Most electricity consumers fall into a group which can be called ‘passive customers.’ Passive customers, as the name implies, do not actively participate in understanding the complexities of electricity. Rather, they simply plug in their devices and get a bill, and occasionally call the local utility if there is a disruption in service. A good parallel to the passive electricity customer is an employee with a 401k plan who contributes a percentage of his salary into a mutual fund and rarely (or perhaps never) adjusts the financial portfolio.
Figure 1: Key benefits of smart grid and demand response include a more reliable,
more economic, and more environmentally friendly grid.
The other case which has become fashionable to discuss in recent years is the ‘active customer.’ Enabled by an increasingly networked life, the active electricity consumer can monitor conditions in the home, view status information of household devices, and follow the trends of, and the predictions for, the price of electricity. The active customer then optimizes this information into a plan for devices, be that cycling an air conditioner, delaying a dishwasher load, or dimming the lights. The parallel here is the employee who frequently examines his investment portfolio, researches market trends, and trades stocks in an attempt to optimize the financial outcomes.

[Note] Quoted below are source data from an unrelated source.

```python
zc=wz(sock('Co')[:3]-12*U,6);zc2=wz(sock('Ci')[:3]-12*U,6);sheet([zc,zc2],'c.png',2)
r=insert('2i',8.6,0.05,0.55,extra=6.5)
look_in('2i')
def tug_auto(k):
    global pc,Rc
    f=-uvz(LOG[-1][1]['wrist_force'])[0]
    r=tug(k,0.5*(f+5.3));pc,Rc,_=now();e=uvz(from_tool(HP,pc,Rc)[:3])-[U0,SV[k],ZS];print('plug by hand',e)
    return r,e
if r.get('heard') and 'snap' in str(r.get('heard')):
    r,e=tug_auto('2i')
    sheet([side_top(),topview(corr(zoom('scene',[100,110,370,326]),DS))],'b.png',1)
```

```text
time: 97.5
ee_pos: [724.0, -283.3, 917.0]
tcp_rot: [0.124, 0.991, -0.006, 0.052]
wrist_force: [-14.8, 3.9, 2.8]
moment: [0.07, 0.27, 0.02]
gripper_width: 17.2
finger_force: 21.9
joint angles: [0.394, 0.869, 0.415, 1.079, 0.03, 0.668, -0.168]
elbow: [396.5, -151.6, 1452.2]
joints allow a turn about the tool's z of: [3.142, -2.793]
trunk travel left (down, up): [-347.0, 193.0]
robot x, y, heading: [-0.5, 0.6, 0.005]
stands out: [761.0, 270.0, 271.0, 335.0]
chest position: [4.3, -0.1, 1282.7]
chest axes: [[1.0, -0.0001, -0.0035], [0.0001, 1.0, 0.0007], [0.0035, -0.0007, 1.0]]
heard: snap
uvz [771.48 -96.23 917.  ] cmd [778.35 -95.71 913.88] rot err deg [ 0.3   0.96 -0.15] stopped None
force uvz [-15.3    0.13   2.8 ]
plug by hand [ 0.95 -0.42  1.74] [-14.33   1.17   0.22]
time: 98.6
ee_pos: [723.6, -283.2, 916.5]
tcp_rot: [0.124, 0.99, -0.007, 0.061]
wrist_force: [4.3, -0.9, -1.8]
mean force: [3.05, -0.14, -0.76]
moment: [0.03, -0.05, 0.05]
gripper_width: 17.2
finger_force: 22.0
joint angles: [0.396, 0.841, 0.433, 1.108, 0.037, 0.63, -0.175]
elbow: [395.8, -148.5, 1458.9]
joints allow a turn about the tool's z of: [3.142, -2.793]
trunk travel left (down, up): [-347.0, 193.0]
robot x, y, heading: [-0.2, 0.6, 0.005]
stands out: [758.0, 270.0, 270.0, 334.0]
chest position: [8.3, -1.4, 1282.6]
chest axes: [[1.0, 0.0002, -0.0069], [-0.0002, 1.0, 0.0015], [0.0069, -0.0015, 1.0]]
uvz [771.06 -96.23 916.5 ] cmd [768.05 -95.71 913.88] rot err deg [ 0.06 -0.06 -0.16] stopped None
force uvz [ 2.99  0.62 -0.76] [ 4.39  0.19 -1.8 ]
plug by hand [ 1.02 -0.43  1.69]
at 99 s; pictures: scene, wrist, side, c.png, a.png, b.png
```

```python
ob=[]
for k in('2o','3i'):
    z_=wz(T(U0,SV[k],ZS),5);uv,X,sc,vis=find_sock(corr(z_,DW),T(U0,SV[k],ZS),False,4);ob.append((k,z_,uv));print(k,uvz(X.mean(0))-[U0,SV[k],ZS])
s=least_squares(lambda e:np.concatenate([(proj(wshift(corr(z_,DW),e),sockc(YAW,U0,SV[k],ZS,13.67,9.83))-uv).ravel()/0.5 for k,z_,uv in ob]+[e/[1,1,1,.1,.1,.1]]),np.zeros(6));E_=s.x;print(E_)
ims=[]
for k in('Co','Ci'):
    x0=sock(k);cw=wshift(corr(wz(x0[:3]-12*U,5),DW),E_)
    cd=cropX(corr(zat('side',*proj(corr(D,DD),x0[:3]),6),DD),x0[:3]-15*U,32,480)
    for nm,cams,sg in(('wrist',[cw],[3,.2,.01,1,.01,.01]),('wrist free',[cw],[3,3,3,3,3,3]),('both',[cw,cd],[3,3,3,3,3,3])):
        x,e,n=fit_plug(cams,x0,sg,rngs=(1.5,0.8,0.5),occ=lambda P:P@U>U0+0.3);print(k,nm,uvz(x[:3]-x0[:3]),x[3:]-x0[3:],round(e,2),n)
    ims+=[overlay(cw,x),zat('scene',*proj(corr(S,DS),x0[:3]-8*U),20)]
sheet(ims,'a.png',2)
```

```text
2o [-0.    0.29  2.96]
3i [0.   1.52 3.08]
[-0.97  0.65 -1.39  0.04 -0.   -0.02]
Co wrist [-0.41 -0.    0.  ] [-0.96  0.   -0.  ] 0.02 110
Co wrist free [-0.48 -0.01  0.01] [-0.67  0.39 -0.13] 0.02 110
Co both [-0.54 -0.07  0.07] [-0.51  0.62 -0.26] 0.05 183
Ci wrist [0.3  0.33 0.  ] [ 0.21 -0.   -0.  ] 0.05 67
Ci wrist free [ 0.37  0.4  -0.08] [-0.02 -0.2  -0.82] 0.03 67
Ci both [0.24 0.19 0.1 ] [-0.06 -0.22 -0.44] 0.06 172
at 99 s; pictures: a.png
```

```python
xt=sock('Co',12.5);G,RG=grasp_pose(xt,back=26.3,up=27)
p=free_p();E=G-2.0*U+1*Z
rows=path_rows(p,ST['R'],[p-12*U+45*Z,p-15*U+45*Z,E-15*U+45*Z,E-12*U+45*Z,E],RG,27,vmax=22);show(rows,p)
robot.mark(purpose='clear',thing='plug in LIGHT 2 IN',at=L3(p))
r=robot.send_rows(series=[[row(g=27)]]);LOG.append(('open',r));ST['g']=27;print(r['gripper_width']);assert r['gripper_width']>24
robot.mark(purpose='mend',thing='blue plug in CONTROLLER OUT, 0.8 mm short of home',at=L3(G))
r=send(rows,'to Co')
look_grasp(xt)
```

The Internet has enabled individual consumers to play more active roles than ever before in managing both their financial portfolios and electric devices. But easy access to information is only part of the solution; it is important that the information be standardized to make it easier to understand and to enable software developers to build tools to effectively leverage it. Like common financial industry terminology and standard data feeds, a consistent model and information delivery framework is necessary for electricity grid information. The investment portfolio analogy provides half the picture; the other half is access to near real-time electrical usage data as well as historical trends and behaviors.
This information about the consumer and his electrical devices must be captured in a standard format with proper safeguards to protect the customer’s privacy.
Incentive to Become Active
So when the information does become available in a standard and secure format, what is the incentive for a passive electricity customer to become an active electricity customer? The incentive for the active portfolio management is clear; there is the potential for substantial financial gains to be realized by putting more effort into the process. Is the incentive the same for the electricity customer?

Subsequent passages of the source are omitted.